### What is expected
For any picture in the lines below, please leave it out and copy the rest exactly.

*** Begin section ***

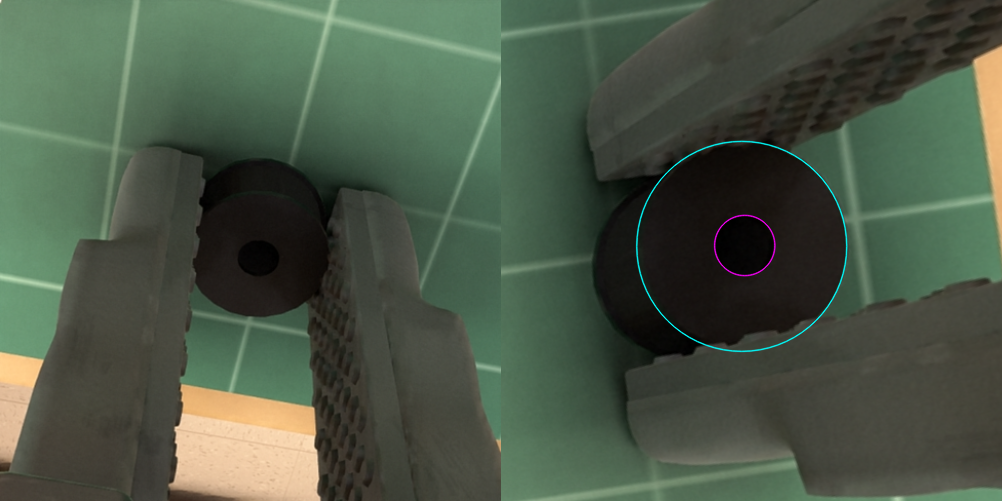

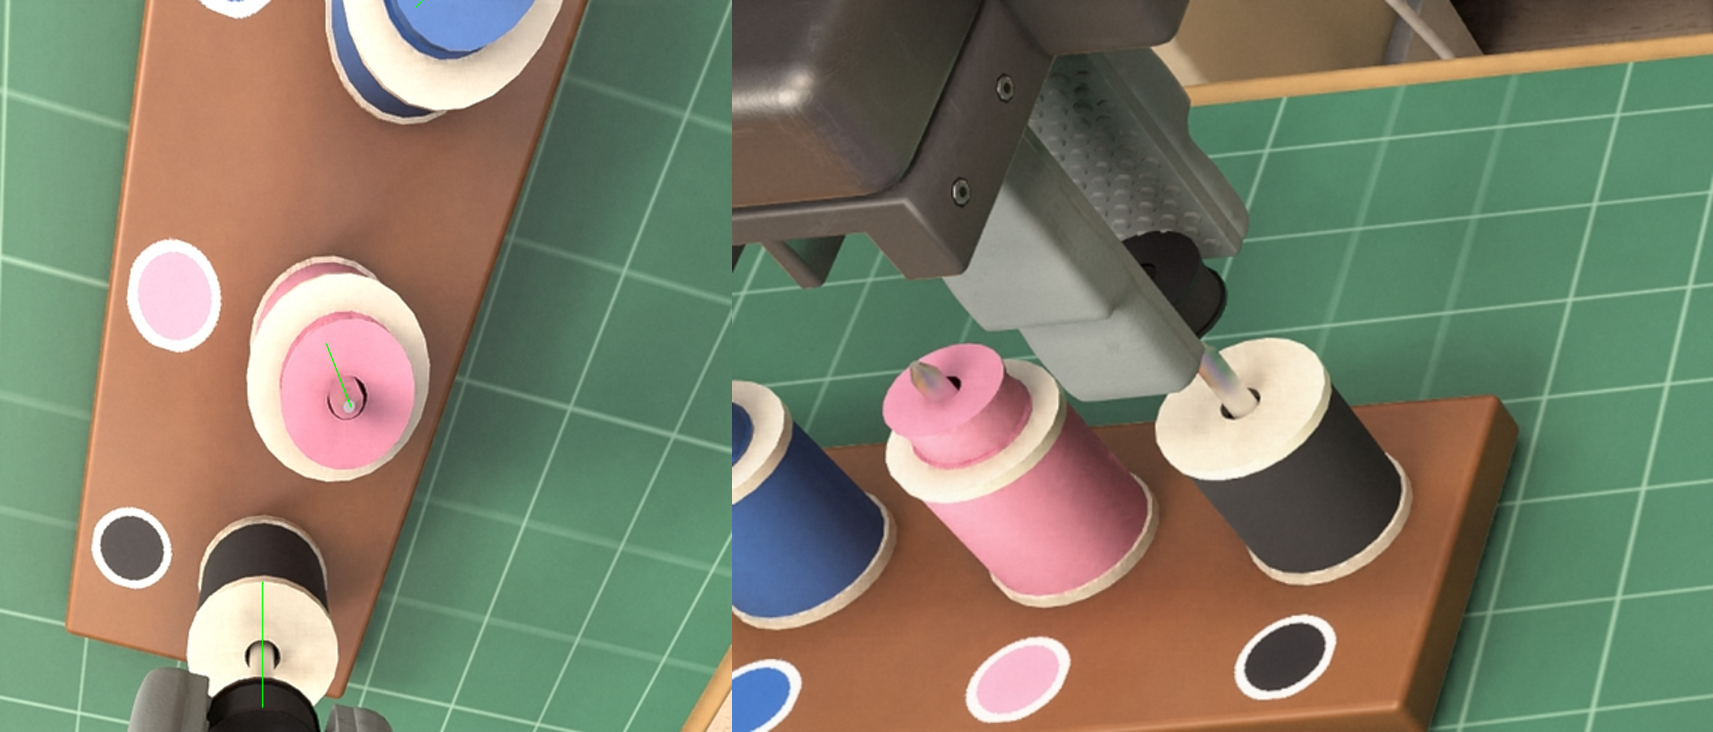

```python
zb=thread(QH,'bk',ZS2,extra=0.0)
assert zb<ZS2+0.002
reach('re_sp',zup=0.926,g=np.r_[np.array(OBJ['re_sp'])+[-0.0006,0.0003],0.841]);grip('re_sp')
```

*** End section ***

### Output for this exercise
```python
zb=thread(QH,'bk',ZS2,extra=0.0)
assert zb<ZS2+0.002
reach('re_sp',zup=0.926,g=np.r_[np.array(OBJ['re_sp'])+[-0.0006,0.0003],0.841]);grip('re_sp')
```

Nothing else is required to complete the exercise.